Ashley Lynn Priore is using a lifetime of chess mastery to guide businesses and introduce women to the game. Photo by Dominique Murray

In four swift moves, the 4-year-old claims her first victory over her father in a game of chess. For Pittsburgh native Ashley Lynn Priore, the gifts and passion for the board game showed up early and they haven’t slowed down yet. 

Priore (A&S ’22) was a nationally ranked chess player for 10 years, often checkmating gender barriers in the male-dominated competitions. In 2014, as a teenager, she founded Queen’s Gambit, a Pittsburgh-based nonprofit that uses free chess programing to teach life skills to children and teens. Last year, she established Queenside Ventures, a consulting firm using chess to brainstorm strategy for businesses, nonprofit organizations and even her beloved Pittsburgh Steelers. 

It was as a student at Pitt that she found supportive administrators and opportunities for chess-related outreach, giving her the confidence to introduce the game to the professional world. 

From hosting “Chess Fest,” Pittsburgh’s first chess festival, to holding board positions at local nonprofit organizations, Priore has taken a hands-on approach to promoting chess as a tool for self-discovery. 

Her latest venture is perhaps her most ambitious: to teach one million women how to play the game of chess and — in the process — the game of life. 

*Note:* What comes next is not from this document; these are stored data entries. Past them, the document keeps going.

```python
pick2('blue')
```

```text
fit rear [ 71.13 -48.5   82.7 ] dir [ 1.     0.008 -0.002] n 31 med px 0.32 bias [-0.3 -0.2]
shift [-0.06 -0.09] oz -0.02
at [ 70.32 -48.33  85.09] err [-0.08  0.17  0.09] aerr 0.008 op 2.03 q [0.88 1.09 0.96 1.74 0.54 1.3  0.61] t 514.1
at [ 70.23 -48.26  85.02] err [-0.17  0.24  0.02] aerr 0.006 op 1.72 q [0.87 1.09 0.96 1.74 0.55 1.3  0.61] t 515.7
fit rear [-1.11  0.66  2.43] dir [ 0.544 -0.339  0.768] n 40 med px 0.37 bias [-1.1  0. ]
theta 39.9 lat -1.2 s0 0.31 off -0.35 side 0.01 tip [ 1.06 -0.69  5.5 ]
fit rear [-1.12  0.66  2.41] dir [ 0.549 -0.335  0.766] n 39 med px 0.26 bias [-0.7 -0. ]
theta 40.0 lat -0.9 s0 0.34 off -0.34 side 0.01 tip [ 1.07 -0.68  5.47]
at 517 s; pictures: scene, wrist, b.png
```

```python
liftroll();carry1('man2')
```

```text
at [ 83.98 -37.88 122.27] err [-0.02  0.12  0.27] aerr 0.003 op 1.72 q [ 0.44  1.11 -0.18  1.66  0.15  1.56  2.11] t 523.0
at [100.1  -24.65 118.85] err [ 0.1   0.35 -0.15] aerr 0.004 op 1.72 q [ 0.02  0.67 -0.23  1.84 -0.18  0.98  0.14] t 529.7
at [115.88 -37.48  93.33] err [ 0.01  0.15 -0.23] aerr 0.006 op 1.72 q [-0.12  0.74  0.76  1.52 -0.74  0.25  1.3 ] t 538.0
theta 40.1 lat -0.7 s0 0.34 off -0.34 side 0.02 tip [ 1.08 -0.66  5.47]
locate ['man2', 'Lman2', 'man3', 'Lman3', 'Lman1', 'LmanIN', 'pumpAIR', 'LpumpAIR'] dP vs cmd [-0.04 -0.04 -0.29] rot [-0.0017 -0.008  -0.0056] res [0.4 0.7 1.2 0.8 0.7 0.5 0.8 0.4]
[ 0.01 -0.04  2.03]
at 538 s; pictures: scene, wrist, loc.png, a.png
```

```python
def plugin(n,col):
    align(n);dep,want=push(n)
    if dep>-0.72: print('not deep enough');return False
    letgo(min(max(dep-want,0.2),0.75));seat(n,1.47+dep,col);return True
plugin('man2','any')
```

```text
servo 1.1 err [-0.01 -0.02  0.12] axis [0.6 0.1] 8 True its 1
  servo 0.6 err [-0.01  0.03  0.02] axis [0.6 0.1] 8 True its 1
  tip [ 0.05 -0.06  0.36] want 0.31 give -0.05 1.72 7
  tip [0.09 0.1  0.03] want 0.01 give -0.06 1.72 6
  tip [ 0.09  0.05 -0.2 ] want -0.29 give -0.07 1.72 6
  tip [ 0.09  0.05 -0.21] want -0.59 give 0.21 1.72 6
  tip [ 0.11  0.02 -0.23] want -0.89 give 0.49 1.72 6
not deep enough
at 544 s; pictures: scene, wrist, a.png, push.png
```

The goal is rooted in Project d4, an initiative launched by Priore that uses virtual and in-person sessions to teach fundamental game skills and leadership concepts, guiding women in decision making and problem-solving. The inspiration lays in the fact that only 1% of the top 100 chess players are women, an issue that Priore and her team are also tackling head-on by sharing their passion for the game.  

Chess has this “superpower to teach adaptability,” says Priore, it cuts across every discipline and field. Priore is using that power to help chess change lives.